Масса людей стала вожделеть западных стандартов потребления и считать их невыполнение в России невыносимым нарушением «прав человека». Так жить нельзя! — вот клич человека, страдающего от неутоленных притязаний. Чтобы получить шанс на обладание вещами «как на Западе», надо было сломать многие нравственные и правовые ограничения. Это, по оценке Р. Мертона, и есть главный механизм аномии в рыночном обществе.
В антисоветском мышлении уже с 1960-х годов стало созревать отношение к трудящимся как «иждивенцам и паразитам» — чудовищный выверт элитарного сознания. Возникла идея «наказать паразитов» безработицей, а значит, голодом и страхом. Но открыто об этом стали говорить во время перестройки. Близкий к М. Горбачеву экономист Н.П. Шмелев писал: «Не будем закрывать глаза и на экономический вред от нашей паразитической уверенности в гарантированной работе. То, что разболтанностью, пьянством, бракодельством мы во многом обязаны чрезмерно полной (!) занятости, сегодня, кажется, ясно всем. Надо бесстрашно и по-деловому обсудить, что нам может дать сравнительно небольшая резервная армия труда, не оставляемая, конечно, государством полностью на произвол судьбы… Реальная опасность потерять работу, перейти на временное пособие или быть обязанным трудиться там, куда пошлют, — очень неплохое лекарство от лени, пьянства, безответственности» [32].

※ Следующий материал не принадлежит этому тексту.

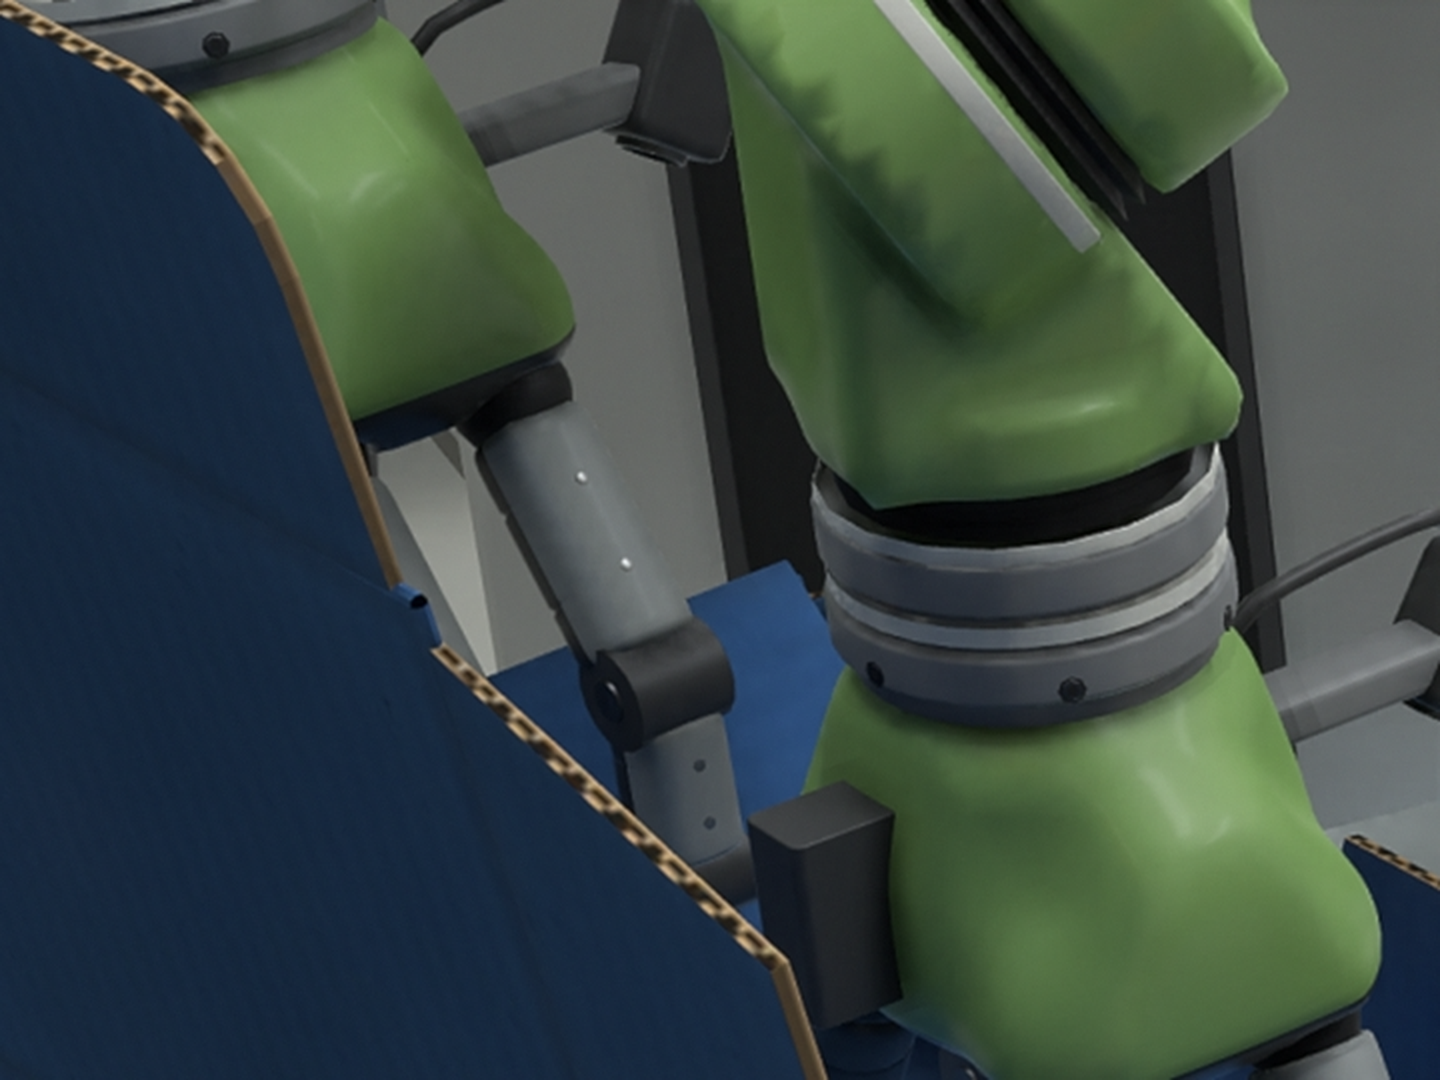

В Концепции закона о приватизации (1991 г.) в качестве главных препятствий ее проведению называются следующие: «Мировоззрение поденщика и социального иждивенца у большинства наших соотечественников, сильные уравнительные настроения и недоверие к отечественным коммерсантам (многие отказываются признавать накопления кооператоров честными и требуют защитить приватизацию от теневого капитала); противодействие слоя неквалифицированных люмпенизированных рабочих, рискующих быть согнанными с насиженных мест при приватизации».
Сама фразеология этого официального документа оскорбительна. Большинство (!) соотечественников якобы имеют «мировоззрение поденщиков и социальных иждивенцев» (трудящиеся — иждивенцы, какая бессмыслица). Рабочие — люмпены, которых надо гнать с «насиженных мест». Эти выражения свидетельствуют о том, что влиятельная часть либеральной интеллигенции впала в тот момент в мальтузианский фанатизм времен «дикого капитализма». Такой антирабочей фразеологии не потерпела бы политическая система ни одной капиталистической страны, даже в прессе подобные выражения вызвали бы скандал, а у нас ее применяли в законопроектах.